2. Method according to claim 1 wherein the dry etchant is selected from the group consisting of a chloride gas, a mixture of a chloride gas with oxygen, a mixture of chloride gas with nitrogen, a mixture of a chloride gas with noble gas, a fluoride gas, a mixture of a fluoride gas with oxygen, a mixture of a fluoride gas with nitrogen, and a mixture of a fluoride gas with a noble gas.
3. Method according to claim 2 wherein the dry etchant is a chloride gas.
4. Method according to claim 3 wherein the dry etchant is dichlorodifluoromethane.
5. Method according to claim 2 wherein the dry etchant is a mixture of chloride gas with oxygen.
6. Method according to claim 2 wherein the dry etchant is a mixture of chloride gas with nitrogen.
7. Method according to claim 2 wherein the dry etchant is a mixture of a chloride gas with a noble gas.
8. Method according to claim 2 wherein the dry etchant is a fluoride gas.
9. Method according to claim 2 wherein the dry etchant is a mixture of a fluoride gas with oxygen.
10. Method according to claim 2 wherein the dry etchant is a mixture of a fluoride gas with nitrogen.
11. Method according to claim 2 wherein the dry etchant is a mixture of a fluoride gas with a noble gas.
Description

The invention described herein may be manufactured, used, and licensed by or for the Government for governmental purposes without the payment to me of any royalty thereon.

This invention relates in general to a method of etching titanium diboride and in particular to a method of dry etching a thin film of titanium diboride that has been deposited onto a substrate and patterned using photolithography.

BACKGROUND OF THE INVENTION

Titanium diboride has become of interest in laboratory research because of its resistance to change or degradation at high temperatures.
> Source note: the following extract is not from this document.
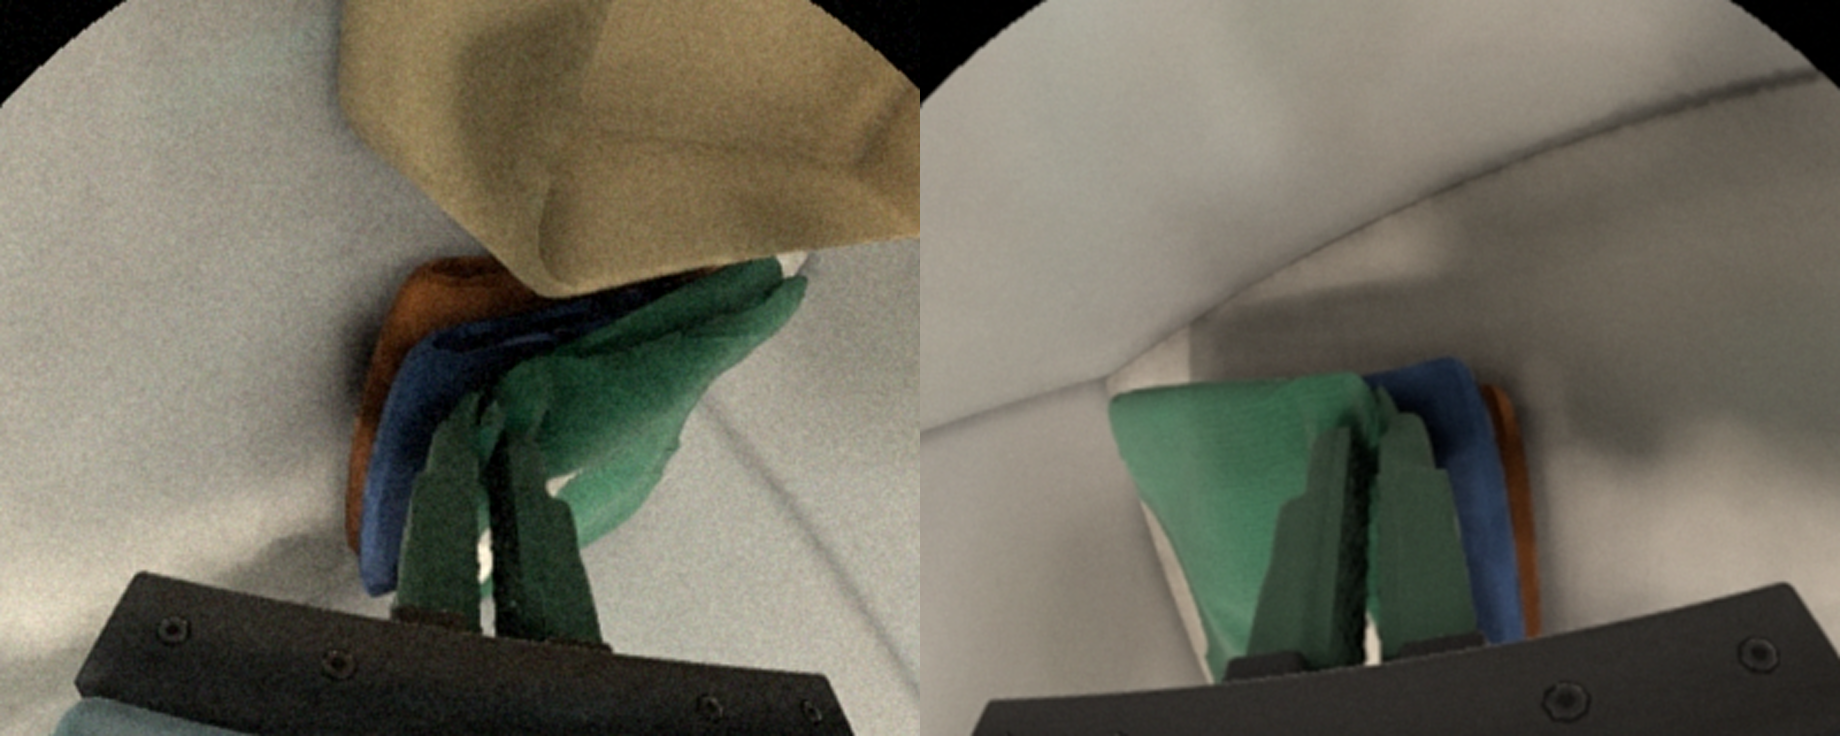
It also shows promise in acting as a diffusion barrier to other metals.

One of the difficulties involved with working with titanium diboride is that because of its resistance to attack, it is difficult to pattern. In fact, no wet etches have been available to carry out such patterning.

SUMMARY OF THE INVENTION

The general object of this invention is to provide a method of etching titanium diboride. A more particular object of this invention is to provide a method of etching a thin film of titanium diboride that has been deposited onto a substrate and patterned using photolithography.
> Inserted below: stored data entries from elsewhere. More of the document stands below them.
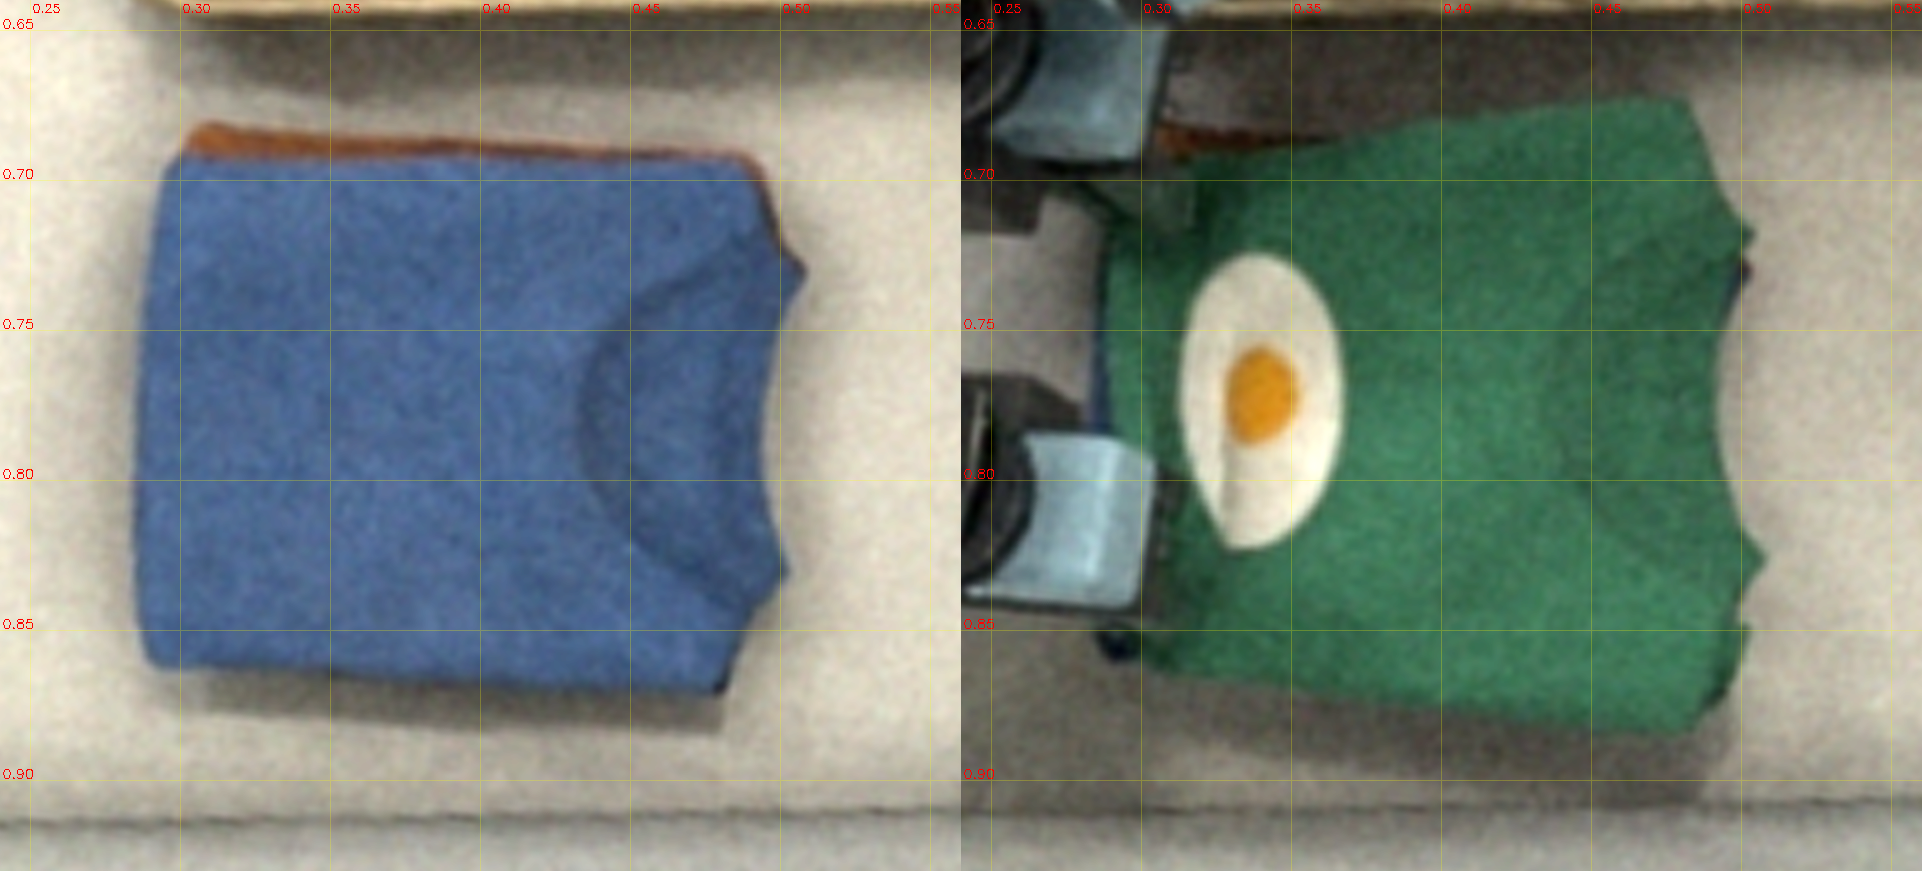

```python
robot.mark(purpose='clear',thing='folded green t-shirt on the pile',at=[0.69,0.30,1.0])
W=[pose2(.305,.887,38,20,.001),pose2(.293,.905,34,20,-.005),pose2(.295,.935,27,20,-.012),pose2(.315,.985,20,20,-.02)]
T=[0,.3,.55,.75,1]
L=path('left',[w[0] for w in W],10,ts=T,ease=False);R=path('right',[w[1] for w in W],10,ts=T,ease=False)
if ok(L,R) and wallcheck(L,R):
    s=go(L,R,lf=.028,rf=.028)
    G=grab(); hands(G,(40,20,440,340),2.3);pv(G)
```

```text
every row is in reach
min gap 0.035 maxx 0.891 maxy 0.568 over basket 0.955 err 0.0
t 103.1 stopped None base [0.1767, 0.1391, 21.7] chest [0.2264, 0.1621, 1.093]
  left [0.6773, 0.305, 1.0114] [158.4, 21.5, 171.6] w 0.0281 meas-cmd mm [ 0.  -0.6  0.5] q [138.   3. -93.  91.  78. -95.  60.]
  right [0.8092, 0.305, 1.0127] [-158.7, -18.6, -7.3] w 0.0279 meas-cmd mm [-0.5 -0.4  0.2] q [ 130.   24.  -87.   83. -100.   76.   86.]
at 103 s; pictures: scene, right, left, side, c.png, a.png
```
It has now been found that the aforementioned objects can be attained by etching titanium diboride with a dry etch.

More particularly, according to the invention, a thin film of titanium diboride that has been deposited onto a substrate and patterned using photolithography is dry etched by first mounting the substrate bearing the patterned thin film on the lower electrode of pair of electrodes in the etch chamber of a commercial plasma etcher or plasma therm etcher. The etch chamber is evacuated to a pressure of about 10-6 Torr and a dry etchant as, for example, dichlorodifluoromethane (CCl2 F2) admitted at a flow rate of about 1 to 100 sccm and a pressure set at about 1 to 500 mTorr. An electric field is applied between the electrodes, the power level set at about 50 to 1000 watts and etching allowed to proceed for the desired time.

Other dry etchants that will etch TiB2 include a chloride gas, a mixture of a chloride gas with oxygen, a mixture of a chloride gas with nitrogen, a mixture of a chloride gas with a noble gas, a fluoride gas, a mixture of a fluoride gas with nitrogen, a mixture of a fluoride gas with oxygen, and a mixture of a fluoride gas with a noble gas.

After the dry etch, the sample is removed and the etch rate determined by measuring the etch depth and dividing by the etch time.

By adjusting the process parameters, one is able to attain etch rates of 5 to 800 Å/min for TiB2. This is useful for patterning TiB2 as a diffusion barrier or a Schottky contact to semiconductors.

DESCRIPTION OF THE PREFERRED EMBODIMENT

A thin film of TiB2 is first deposited on a gallium arsenide substrate by e-beam evaporation and the substrate with thin film of TiB2 then patterned using photolithography.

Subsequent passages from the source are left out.